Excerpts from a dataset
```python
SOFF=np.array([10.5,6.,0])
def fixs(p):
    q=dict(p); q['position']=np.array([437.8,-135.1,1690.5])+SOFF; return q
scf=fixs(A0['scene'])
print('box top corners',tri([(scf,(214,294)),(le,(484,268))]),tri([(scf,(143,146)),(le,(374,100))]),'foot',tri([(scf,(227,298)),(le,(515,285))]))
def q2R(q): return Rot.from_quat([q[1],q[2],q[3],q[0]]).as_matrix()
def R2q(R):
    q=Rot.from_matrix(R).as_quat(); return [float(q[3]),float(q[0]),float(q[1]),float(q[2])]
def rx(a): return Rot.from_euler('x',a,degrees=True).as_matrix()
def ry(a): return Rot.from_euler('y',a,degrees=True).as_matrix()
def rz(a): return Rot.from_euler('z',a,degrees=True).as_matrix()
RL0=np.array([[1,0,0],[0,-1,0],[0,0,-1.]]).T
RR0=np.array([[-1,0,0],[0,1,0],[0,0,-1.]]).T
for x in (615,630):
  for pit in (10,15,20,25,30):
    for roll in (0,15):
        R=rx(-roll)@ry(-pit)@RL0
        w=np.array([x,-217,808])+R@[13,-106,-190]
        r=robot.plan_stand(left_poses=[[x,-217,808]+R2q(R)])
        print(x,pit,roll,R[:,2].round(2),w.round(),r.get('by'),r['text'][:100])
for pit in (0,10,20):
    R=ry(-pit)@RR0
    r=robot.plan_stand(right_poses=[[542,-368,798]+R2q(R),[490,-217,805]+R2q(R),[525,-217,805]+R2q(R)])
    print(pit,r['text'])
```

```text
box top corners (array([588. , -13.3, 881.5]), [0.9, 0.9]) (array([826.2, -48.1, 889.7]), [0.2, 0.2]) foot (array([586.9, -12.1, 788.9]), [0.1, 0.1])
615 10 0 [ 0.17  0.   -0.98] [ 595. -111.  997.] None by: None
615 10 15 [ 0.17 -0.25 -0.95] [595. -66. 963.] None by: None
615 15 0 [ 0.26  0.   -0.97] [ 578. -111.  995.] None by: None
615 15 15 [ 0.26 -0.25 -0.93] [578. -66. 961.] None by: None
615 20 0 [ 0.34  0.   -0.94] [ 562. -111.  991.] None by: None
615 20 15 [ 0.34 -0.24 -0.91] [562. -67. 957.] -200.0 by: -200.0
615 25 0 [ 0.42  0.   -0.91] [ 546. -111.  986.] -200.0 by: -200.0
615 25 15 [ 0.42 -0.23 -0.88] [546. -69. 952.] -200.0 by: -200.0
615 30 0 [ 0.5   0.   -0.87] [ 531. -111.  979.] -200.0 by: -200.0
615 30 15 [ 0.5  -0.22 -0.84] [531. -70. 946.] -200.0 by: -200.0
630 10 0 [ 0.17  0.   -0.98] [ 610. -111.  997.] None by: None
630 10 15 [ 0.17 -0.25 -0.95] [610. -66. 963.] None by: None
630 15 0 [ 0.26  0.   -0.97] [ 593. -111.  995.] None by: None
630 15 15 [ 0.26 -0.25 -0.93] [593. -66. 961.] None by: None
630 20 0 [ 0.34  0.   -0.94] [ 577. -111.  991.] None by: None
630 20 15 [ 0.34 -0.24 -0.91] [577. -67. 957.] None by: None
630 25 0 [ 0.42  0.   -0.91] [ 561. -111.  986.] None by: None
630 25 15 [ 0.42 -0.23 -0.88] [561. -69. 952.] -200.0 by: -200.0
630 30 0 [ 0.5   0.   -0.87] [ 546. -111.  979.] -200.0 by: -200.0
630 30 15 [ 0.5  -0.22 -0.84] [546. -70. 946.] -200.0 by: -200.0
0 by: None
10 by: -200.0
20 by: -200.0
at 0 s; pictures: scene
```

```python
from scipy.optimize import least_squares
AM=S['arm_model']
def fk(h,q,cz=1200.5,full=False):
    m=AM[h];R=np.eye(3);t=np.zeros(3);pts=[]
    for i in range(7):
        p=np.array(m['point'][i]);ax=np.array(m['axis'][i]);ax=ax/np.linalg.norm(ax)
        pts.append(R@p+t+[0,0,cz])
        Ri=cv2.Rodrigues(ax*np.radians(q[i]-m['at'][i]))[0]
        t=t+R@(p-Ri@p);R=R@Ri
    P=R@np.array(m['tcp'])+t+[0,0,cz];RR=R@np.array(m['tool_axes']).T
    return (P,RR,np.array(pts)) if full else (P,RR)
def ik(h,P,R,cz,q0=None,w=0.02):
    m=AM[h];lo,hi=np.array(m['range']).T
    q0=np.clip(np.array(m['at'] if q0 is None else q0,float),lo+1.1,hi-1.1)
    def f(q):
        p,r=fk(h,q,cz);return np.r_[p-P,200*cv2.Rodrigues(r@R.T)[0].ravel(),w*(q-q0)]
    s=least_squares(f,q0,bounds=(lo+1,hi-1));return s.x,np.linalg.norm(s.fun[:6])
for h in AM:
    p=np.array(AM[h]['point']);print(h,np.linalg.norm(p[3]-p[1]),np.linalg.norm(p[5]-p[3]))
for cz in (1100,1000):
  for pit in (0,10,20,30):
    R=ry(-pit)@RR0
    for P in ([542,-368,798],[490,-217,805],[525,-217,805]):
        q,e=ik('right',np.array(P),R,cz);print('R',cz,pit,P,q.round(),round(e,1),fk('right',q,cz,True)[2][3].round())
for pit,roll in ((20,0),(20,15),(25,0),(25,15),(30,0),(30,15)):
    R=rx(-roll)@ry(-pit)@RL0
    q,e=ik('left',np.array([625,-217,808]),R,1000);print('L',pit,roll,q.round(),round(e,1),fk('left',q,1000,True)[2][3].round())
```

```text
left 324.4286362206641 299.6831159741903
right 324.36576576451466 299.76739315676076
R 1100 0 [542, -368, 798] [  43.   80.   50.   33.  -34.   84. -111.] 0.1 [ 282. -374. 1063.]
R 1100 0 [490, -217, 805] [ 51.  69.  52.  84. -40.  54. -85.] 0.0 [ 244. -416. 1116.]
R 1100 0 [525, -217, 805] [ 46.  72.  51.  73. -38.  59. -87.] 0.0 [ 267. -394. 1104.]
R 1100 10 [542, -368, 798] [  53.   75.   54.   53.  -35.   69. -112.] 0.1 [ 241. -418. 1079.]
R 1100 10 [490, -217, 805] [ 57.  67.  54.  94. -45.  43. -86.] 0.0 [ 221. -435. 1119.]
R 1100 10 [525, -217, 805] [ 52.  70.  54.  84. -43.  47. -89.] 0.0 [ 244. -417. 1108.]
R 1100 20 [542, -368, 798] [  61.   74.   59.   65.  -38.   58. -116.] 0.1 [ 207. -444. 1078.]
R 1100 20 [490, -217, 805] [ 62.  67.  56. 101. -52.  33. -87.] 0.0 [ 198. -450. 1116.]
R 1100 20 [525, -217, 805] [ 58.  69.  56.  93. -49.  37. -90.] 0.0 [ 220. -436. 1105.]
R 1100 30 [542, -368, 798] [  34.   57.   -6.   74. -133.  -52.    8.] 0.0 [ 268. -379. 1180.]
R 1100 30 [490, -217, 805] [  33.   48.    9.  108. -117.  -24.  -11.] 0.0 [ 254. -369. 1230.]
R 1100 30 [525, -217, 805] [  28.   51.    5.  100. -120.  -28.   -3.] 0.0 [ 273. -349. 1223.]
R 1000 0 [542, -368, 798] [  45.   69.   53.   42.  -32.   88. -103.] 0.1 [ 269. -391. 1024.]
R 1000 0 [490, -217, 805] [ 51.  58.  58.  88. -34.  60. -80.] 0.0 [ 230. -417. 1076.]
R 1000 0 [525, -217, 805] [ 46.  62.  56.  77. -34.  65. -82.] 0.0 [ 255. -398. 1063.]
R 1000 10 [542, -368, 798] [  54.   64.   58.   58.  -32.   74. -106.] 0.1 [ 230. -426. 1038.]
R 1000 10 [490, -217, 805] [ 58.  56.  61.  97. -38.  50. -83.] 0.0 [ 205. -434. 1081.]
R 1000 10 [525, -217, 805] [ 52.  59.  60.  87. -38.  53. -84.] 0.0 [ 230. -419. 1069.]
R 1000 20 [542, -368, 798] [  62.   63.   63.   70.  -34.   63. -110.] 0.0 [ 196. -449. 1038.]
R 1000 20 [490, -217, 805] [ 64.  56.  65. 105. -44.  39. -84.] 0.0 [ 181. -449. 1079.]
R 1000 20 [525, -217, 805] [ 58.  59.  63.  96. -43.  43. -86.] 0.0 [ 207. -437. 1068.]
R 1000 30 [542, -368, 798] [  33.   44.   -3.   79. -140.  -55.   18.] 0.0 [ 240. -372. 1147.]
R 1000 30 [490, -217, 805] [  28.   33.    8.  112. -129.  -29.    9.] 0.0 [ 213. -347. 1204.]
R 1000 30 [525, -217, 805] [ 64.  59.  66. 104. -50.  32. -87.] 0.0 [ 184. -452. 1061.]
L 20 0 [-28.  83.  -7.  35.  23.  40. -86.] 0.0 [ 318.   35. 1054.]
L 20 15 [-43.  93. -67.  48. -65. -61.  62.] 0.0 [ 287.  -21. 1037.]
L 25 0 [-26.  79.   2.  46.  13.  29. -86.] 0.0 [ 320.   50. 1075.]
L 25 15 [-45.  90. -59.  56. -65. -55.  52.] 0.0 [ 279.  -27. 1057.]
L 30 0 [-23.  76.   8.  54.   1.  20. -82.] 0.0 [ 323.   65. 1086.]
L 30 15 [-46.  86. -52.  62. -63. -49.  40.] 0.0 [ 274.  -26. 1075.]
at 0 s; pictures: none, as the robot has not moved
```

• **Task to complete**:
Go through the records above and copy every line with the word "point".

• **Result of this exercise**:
        p=np.array(m['point'][i]);ax=np.array(m['axis'][i]);ax=ax/np.linalg.norm(ax)
    p=np.array(AM[h]['point']);print(h,np.linalg.norm(p[3]-p[1]),np.linalg.norm(p[5]-p[3]))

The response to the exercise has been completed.